Como funciona a mistura de cores

Esta ferramenta usa uma mistura aditiva no espaço de cores RGB. Os componentes RGB de cada cor são calculados como média ponderada por seus pesos. Isso simula a forma como a luz se mistura (como projetores que se sobrepõem), ao contrário da mistura subtrativa (como misturar tinta).

Posso misturar mais de duas cores ?

Sim ! Clique em « + Adicionar uma cor » para adicionar até 8 cores. Use os controles deslizantes de peso para controlar a contribuição de cada cor à mistura.

Como usar

  1. Escolha suas cores : use os seletores para escolher cada cor. Clique em « + Adicionar uma cor » para adicionar mais espaços (até 8).
  2. Ajuste o peso de cada cor : arraste o controle deslizante sob cada cor para controlar sua contribuição na mistura final.
  3. Pré-visualize o resultado : a cor misturada é exibida em tempo real com seus valores hex, RGB e HSL.
  4. Copie a cor misturada : clique para copiar o valor hex ou RGB obtido, para usar no seu design ou no seu código.

Por que usar o misturador de cores ?

Misturar cores é uma operação fundamental em design, criar matizes (misturando com branco), tons escuros (com preto), tons (com cinza) ou cores intermediárias harmoniosas entre duas cores de marca. Designers usam isso para gerar variantes de paleta, encontrar tons intermediários para paradas de gradiente, garantir razões de contraste acessíveis entre cores adjacentes e criar estados de hover/foco visualmente ligados às cores de base.

As três coisas que as pessoas querem dizer com "misturar cores"

Quando uma pessoa sem formação específica diz "misturar duas cores", quase sempre quer dizer uma de três operações completamente diferentes. Escolher o modelo errado é a maior fonte de confusão em ferramentas de cor.

A mistura aditiva é o que acontece quando feixes de luz colorida se sobrepõem. Duas lanternas, uma vermelha e uma verde, apontadas para o mesmo trecho de parede branca, produzem uma mancha amarela. Uma terceira lanterna azul sobreposta produz branco. O modelo é "mais luz = mais claro", e as três primárias são vermelho, verde e azul porque os cones humanos têm picos de sensibilidade aproximadamente nessas bandas. Qualquer tela, telefone, monitor, televisão, projetor, usa mistura aditiva. Cada pixel contém três subpixels (R, G, B), e levar os três ao máximo produz branco. É por isso que o modelo de cor padrão do web é RGB: o meio é emissivo, e a matemática combina com o meio.

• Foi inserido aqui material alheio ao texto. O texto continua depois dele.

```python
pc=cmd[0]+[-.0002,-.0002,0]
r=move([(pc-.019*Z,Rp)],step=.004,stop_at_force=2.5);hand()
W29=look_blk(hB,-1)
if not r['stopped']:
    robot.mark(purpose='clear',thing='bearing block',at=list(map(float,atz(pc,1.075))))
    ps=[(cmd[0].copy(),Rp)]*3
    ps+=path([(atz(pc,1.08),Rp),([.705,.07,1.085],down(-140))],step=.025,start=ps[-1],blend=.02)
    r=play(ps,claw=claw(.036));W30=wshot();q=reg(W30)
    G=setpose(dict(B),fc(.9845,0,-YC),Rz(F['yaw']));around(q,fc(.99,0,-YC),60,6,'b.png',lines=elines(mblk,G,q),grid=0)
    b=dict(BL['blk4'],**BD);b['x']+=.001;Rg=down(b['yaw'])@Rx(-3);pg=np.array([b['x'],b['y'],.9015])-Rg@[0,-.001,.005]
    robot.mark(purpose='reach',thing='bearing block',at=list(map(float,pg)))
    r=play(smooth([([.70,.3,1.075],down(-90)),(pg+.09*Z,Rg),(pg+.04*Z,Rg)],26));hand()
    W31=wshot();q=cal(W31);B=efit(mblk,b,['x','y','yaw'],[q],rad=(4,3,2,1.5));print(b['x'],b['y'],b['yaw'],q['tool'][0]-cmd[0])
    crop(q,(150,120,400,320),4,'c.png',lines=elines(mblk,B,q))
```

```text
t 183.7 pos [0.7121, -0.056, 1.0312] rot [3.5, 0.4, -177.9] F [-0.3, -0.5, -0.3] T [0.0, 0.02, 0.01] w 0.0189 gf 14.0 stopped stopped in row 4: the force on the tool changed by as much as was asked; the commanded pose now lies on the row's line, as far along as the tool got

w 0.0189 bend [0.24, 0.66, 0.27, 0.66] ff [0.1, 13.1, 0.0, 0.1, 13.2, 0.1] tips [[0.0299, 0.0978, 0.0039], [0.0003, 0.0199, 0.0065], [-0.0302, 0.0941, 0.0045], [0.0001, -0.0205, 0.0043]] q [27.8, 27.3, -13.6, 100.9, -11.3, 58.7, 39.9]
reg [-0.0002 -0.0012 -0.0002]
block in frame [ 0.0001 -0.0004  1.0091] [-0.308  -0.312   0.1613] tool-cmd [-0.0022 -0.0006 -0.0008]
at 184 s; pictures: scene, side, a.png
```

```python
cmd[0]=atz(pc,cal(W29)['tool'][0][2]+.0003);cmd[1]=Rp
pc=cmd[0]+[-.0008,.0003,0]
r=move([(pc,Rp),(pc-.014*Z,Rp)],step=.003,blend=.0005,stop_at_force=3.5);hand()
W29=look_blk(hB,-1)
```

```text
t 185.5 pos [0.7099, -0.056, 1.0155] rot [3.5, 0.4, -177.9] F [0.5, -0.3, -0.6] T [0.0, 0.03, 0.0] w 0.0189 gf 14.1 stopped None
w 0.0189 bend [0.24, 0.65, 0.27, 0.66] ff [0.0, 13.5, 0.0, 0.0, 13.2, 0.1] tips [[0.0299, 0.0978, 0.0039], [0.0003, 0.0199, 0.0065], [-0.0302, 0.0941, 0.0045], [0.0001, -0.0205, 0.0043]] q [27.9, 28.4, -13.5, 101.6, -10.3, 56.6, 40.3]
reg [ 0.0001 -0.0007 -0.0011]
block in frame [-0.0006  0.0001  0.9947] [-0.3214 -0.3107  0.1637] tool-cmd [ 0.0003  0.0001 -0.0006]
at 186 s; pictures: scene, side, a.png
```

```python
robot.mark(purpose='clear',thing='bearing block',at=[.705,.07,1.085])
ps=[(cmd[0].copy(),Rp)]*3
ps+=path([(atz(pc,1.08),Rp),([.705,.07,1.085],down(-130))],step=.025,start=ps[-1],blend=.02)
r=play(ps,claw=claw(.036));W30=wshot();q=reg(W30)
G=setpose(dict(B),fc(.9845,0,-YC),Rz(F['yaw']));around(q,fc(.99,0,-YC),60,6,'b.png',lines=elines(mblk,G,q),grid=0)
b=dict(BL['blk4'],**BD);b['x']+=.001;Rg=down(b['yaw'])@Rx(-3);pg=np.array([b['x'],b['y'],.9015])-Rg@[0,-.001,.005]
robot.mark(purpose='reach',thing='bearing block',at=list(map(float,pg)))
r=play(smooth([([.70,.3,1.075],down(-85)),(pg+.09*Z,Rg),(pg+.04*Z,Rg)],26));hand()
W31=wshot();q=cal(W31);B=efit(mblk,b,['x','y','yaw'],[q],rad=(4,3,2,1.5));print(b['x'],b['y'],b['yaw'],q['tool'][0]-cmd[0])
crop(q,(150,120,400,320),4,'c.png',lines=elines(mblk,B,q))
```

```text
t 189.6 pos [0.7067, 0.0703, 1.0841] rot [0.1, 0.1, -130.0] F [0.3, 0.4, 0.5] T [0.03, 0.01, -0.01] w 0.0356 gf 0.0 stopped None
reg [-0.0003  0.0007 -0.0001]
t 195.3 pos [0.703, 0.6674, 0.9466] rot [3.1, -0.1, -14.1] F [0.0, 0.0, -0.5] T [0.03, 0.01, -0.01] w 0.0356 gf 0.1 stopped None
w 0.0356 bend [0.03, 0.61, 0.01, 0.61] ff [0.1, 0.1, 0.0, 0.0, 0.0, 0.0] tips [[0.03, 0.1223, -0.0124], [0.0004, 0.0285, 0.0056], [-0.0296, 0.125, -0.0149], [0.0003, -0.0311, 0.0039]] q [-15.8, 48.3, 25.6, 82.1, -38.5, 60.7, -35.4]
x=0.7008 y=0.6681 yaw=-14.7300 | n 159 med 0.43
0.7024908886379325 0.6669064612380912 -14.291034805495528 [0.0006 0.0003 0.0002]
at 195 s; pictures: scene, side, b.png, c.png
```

A mistura subtrativa é o que acontece quando corantes absorvem comprimentos de onda da luz branca. Uma tinta ciano absorve luz vermelha e reflete verde e azul. Uma tinta amarela absorve azul e reflete vermelho e verde. Sobreponha ciano sobre amarelo e os únicos comprimentos de onda que sobrevivem aos dois filtros são os verdes. O modelo é "mais pigmento = mais escuro", e as três primárias subtrativas são ciano, magenta e amarelo. CMY em teoria mistura em preto na intensidade total, mas na prática os pigmentos são imperfeitos e o resultado é um marrom turvo, então a impressão comercial adicionou uma tinta preta separada (o K do CMYK) para pretos reais. Um misturador de cores que roda em tela não pode realizar mistura subtrativa de verdade porque a tela em si é aditiva; só pode simular a aparência.

A teoria tradicional de cores artísticas nos ensinou que as primárias são vermelho, amarelo e azul. A tradição pictórica, e a Teoria das Cores de Goethe de 1810, e o manual Bauhaus de Itten A Arte da Cor de 1961, codificaram RYB como base das paletas de artista. RYB não é fisicamente preciso. As verdadeiras primárias subtrativas que maximizam a gama são CMY, não RYB. Mas RYB se sustentou por séculos porque as tintas reais não são filtros puramente subtrativos: um tubo de vermelho cádmio e um tubo de azul ultramar se misturam em um roxo reconhecível, e o sistema "funciona" o suficiente no cavalete para ensinar gerações de alunos. Esta ferramenta é um misturador RGB aditivo, que é o que o web realmente faz, então "vermelho mais verde" dá amarelo, não o marrom que um misturador de tintas produziria.

Espaços de cor, sRGB, Display P3, Rec. 2020, Adobe RGB

Um modelo de cor (RGB, CMYK, HSL) diz quais dimensões você tem. Um espaço de cor diz exatamente a quais cores físicas cada triplo numérico corresponde: fixa a cromaticidade das primárias, o ponto branco e a função de transferência. Duas telas que falam "RGB" podem produzir vermelhos visivelmente diferentes para o mesmo código se miram em espaços de cor diferentes.

Espaços de cor perceptuais, e por que misturar em sRGB dá pontos médios turvos

As coordenadas sRGB e HSL nas quais a maioria das ferramentas web armazena e manipula cor não são perceptualmente uniformes. Um passo unitário no canal L de HSL não corresponde a um passo unitário em quão clara a cor parece. É a razão profunda pela qual misturar duas cores tirando a média dos canais dá resultados pouco intuitivos.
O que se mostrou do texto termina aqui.